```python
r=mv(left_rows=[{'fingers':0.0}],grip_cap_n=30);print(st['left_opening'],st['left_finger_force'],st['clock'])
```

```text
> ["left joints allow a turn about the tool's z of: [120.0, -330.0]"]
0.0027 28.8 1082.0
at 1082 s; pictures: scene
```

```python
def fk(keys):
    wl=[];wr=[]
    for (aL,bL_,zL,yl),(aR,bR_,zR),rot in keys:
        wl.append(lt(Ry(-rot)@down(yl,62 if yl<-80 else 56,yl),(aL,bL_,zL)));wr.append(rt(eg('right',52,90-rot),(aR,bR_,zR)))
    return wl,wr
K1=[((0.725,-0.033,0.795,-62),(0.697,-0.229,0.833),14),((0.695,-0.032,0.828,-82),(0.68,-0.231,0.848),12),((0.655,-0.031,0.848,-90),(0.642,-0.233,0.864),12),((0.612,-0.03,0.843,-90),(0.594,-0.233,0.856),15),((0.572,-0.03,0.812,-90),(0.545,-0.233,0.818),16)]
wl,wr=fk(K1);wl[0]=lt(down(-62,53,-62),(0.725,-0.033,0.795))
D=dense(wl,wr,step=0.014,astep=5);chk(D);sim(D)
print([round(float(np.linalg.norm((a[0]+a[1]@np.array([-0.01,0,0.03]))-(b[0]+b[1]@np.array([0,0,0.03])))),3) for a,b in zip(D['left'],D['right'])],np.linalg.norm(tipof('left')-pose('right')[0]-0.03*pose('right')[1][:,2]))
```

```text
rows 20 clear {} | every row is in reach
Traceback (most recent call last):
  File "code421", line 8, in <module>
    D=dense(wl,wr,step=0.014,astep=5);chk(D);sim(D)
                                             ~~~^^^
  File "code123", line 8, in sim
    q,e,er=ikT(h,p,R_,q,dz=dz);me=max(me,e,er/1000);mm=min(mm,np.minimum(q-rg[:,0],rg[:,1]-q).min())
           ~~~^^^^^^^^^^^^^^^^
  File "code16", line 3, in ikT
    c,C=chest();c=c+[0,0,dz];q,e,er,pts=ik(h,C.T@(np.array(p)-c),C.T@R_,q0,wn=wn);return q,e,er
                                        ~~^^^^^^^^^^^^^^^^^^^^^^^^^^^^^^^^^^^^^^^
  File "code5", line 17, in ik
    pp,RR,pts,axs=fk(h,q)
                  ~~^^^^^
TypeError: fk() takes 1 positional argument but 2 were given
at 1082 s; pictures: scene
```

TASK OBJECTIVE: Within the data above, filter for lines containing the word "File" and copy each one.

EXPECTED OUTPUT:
  File "code421", line 8, in <module>
  File "code123", line 8, in sim
  File "code16", line 3, in ikT
  File "code5", line 17, in ik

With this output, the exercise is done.